Taking a stand against abortion
This week, I was one of the keynote speakers at a pro-life rally in Harrisburg. You probably haven’t heard it mentioned anywhere else.
So, I decided to bring the rally to you. Here are my words. Sorry you couldn’t be there, but a good time was had by all. And the unborn babies were quite appreciative: Language is a powerful thing, and the way we use it can be more potent than weapons or conquering armies. If we can turn the taking of an innocent human life into a “choice,” a word that has traditionally brought with it such positive connotations, we can mask the true horror of what is done.
This was eloquently expressed by Archbishop Charles Chaput in his book “Stranger in a Strange Land:”
If the world taking shape around us today seems to make us strangers in a strange land, strangers in our own land, that’s because it does. If, while preaching freedom, the world seems filled with cynicism, ugliness, blasphemies big and small, and sadness, that’s because too often it is. What the modern world really wants, wrote Josef Pieper, is flattery, and it does not matter how much of it is a lie.
But since every lie is an act of violence against reality and a deforming of the truth, the world also wants the right to disguise the lying, so “the fact of being lied to can be easily ignored.” The result is predictable, “The common element in all of this is the degeneration of language into an instrument of rape.” And that rape is carried out not just against the dignity of the human spirit, but against the beauty of the earth itself.
That is one of the most powerful phrases I have ever read “the degeneration of language into an instrument of rape.” When we stop calling abortion what it is, both morally and scientifically, and that is the destruction of human life, we are violating the truth, and our own ability to feel shame. We are sanitizing the most fundamental barbarity so that we can avoid feeling savage, uncaring, wrong.
I saw this when I was doing research for one of my asylum cases, once. I do a lot of asylum cases, and I often deal with abused women. I always look for country and human rights reports, like those published by the Department of State, Human Rights Watch and articles from other NGOs to buttress my claims of abuse. Once, I found a report from Amnesty International that said that the denial of abortion was a violation of human rights. The head of Planned Parenthood, Cecile Richards, has said the same thing, quite recently. To turn the language of rights around in this manner is particularly despicable, but very effective. If we start framing abortion as a “right” instead of violence against the dignity of all people, we can avoid feeling degraded. It is a way to sympathize with the victimizer, and not the victim.

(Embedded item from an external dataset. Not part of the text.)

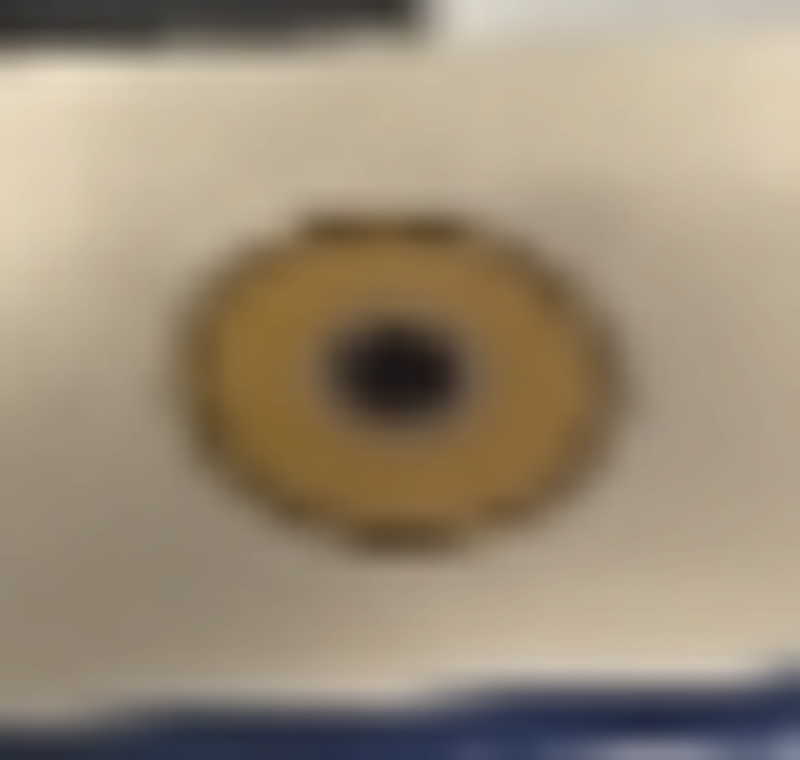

I am a lawyer, and a woman, and a Catholic, and all of those aspects of my identity compel me to speak out on behalf of the unborn. As a lawyer, I look for justice, even imperfect and delayed justice. As a woman, I know the awesome power that is the ability to create life. As a Catholic, I understand that it is always important, even when it is unpopular, to speak for those who don’t have voices, the “least of these.”
I hope that our legislators will hear us, will listen closely to what we are saying, and will reject the “degeneration of language” that urges us to ignore the true nature of abortion and consider it one among many legitimate “choices.”
Kermit Gosnell was able to benefit from that willingness to ignore the truth, because Planned Parenthood and other abortion advocates wanted us to look away and helped invalidate legitimate controls on abortion clinics and providers.
In closing, I want to quote from an email that I received in response to my column in the Philadelphia Inquirer last week:
“I am still surprised that an educated woman still calls herself pro-life. That is a misnomer. Those who believe in abortions for quality of life or even life-saving reasons are also ‘pro-life’ … I am also a scientist and I know all the stages of life. A child who is unwanted suffers much more than an aborted fetus.”
That, my good friends, is what we are fighting against, that willingness to manipulate an obvious truth to a personal advantage. And today is an important step. Thank you.